Beefing up public-key encryption

By By Larry Hardesty, MIT News Office | 19 Feb 2013

Most financial transactions on the Internet are safeguarded by a cryptographic technique called public-key encryption. Where traditional encryption relies on a single secret key, shared by both sender and recipient, public-key encryption uses two keys that are mathematically related. One, the public key, is published on the internet, and any sender can use it to encrypt a message; the second, the private key, is known only to the recipient and is required for decryption.

Standard public-key encryption is secure as long as an attacker knows nothing other than the public key. But financial institutions and other large organisations seek security against more sophisticated attacks, called chosen-ciphertext attacks (CCAs), in which the attacker also has examples of successful decryption.

Unfortunately, public-key encryption schemes that are resilient against CCAs are hard to devise. Their complexity means that software implementations are prone to small errors that can introduce both vulnerabilities and inaccuracies during decryption.

At the International Conference on the Theory and Applications of Cryptographic Techniques this spring, a pair of postdocs at MIT's Computer Science and Artificial Intelligence Laboratory describe a new technique for taking one of these vulnerable, error-prone CCA schemes and turning it into a secure CCA scheme.
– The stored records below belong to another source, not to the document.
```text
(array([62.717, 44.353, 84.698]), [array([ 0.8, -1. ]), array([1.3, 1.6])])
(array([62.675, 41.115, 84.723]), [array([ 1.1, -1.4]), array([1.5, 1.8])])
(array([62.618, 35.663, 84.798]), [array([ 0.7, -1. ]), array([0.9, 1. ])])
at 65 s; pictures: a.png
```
The result could be of practical use, in the development of more-secure encryption protocols, but it could also provide theoretical insight into the very nature of cryptographic security.

Playing the odds
In cryptography circles, a message to be encoded is called a plaintext; the encrypted version of it is called a ciphertext. An encryption scheme is considered secure if even someone who knows two plaintexts in advance would find it virtually impossible to deduce which of two ciphertexts encodes which.